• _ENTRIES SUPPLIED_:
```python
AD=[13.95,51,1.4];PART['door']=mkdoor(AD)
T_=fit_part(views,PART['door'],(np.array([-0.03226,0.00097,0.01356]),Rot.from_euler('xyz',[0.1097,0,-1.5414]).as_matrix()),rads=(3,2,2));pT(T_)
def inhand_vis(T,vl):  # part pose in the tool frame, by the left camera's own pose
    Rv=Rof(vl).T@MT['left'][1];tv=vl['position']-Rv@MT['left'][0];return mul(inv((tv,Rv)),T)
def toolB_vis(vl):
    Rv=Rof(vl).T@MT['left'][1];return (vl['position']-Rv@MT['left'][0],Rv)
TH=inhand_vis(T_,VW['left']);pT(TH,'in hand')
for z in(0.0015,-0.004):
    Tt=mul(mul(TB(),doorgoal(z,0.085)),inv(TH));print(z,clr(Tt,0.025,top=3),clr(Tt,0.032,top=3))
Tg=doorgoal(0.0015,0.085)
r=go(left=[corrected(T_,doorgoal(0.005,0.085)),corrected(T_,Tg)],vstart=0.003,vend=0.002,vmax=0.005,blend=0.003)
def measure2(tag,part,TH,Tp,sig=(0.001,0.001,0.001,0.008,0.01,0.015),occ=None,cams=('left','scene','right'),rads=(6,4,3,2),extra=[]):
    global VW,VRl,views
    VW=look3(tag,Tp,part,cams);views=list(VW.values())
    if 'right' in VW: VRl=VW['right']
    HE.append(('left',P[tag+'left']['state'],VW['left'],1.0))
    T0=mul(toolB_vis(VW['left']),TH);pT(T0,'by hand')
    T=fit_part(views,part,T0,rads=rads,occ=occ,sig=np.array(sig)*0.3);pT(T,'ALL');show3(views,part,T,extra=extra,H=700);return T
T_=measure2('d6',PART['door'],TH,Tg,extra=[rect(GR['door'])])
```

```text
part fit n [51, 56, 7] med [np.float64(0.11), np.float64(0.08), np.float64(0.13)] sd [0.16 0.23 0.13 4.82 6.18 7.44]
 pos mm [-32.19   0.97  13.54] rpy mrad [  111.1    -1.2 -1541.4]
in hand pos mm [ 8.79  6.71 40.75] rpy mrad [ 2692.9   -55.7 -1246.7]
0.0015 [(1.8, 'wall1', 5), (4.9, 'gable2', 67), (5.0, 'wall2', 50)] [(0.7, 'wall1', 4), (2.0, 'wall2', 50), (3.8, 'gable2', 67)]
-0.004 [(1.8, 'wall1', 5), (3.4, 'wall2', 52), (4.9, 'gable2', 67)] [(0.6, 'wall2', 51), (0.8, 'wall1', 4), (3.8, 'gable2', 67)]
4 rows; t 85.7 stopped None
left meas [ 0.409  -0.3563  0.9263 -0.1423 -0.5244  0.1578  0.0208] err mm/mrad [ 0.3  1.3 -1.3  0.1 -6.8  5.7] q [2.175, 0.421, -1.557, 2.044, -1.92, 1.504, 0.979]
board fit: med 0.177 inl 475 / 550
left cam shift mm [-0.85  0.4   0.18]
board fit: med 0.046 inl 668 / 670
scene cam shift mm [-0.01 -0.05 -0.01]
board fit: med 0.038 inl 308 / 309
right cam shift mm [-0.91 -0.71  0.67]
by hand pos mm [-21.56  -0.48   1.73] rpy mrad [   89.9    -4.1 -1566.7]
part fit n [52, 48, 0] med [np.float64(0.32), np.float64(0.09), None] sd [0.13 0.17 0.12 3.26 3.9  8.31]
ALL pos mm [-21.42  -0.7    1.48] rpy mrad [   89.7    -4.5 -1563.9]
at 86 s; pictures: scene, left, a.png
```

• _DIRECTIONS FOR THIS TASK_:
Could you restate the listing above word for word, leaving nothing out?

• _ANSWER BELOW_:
```python
AD=[13.95,51,1.4];PART['door']=mkdoor(AD)
T_=fit_part(views,PART['door'],(np.array([-0.03226,0.00097,0.01356]),Rot.from_euler('xyz',[0.1097,0,-1.5414]).as_matrix()),rads=(3,2,2));pT(T_)
def inhand_vis(T,vl):  # part pose in the tool frame, by the left camera's own pose
    Rv=Rof(vl).T@MT['left'][1];tv=vl['position']-Rv@MT['left'][0];return mul(inv((tv,Rv)),T)
def toolB_vis(vl):
    Rv=Rof(vl).T@MT['left'][1];return (vl['position']-Rv@MT['left'][0],Rv)
TH=inhand_vis(T_,VW['left']);pT(TH,'in hand')
for z in(0.0015,-0.004):
    Tt=mul(mul(TB(),doorgoal(z,0.085)),inv(TH));print(z,clr(Tt,0.025,top=3),clr(Tt,0.032,top=3))
Tg=doorgoal(0.0015,0.085)
r=go(left=[corrected(T_,doorgoal(0.005,0.085)),corrected(T_,Tg)],vstart=0.003,vend=0.002,vmax=0.005,blend=0.003)
def measure2(tag,part,TH,Tp,sig=(0.001,0.001,0.001,0.008,0.01,0.015),occ=None,cams=('left','scene','right'),rads=(6,4,3,2),extra=[]):
    global VW,VRl,views
    VW=look3(tag,Tp,part,cams);views=list(VW.values())
    if 'right' in VW: VRl=VW['right']
    HE.append(('left',P[tag+'left']['state'],VW['left'],1.0))
    T0=mul(toolB_vis(VW['left']),TH);pT(T0,'by hand')
    T=fit_part(views,part,T0,rads=rads,occ=occ,sig=np.array(sig)*0.3);pT(T,'ALL');show3(views,part,T,extra=extra,H=700);return T
T_=measure2('d6',PART['door'],TH,Tg,extra=[rect(GR['door'])])
```

```text
part fit n [51, 56, 7] med [np.float64(0.11), np.float64(0.08), np.float64(0.13)] sd [0.16 0.23 0.13 4.82 6.18 7.44]
 pos mm [-32.19   0.97  13.54] rpy mrad [  111.1    -1.2 -1541.4]
in hand pos mm [ 8.79  6.71 40.75] rpy mrad [ 2692.9   -55.7 -1246.7]
0.0015 [(1.8, 'wall1', 5), (4.9, 'gable2', 67), (5.0, 'wall2', 50)] [(0.7, 'wall1', 4), (2.0, 'wall2', 50), (3.8, 'gable2', 67)]
-0.004 [(1.8, 'wall1', 5), (3.4, 'wall2', 52), (4.9, 'gable2', 67)] [(0.6, 'wall2', 51), (0.8, 'wall1', 4), (3.8, 'gable2', 67)]
4 rows; t 85.7 stopped None
left meas [ 0.409  -0.3563  0.9263 -0.1423 -0.5244  0.1578  0.0208] err mm/mrad [ 0.3  1.3 -1.3  0.1 -6.8  5.7] q [2.175, 0.421, -1.557, 2.044, -1.92, 1.504, 0.979]
board fit: med 0.177 inl 475 / 550
left cam shift mm [-0.85  0.4   0.18]
board fit: med 0.046 inl 668 / 670
scene cam shift mm [-0.01 -0.05 -0.01]
board fit: med 0.038 inl 308 / 309
right cam shift mm [-0.91 -0.71  0.67]
by hand pos mm [-21.56  -0.48   1.73] rpy mrad [   89.9    -4.1 -1566.7]
part fit n [52, 48, 0] med [np.float64(0.32), np.float64(0.09), None] sd [0.13 0.17 0.12 3.26 3.9  8.31]
ALL pos mm [-21.42  -0.7    1.48] rpy mrad [   89.7    -4.5 -1563.9]
at 86 s; pictures: scene, left, a.png
```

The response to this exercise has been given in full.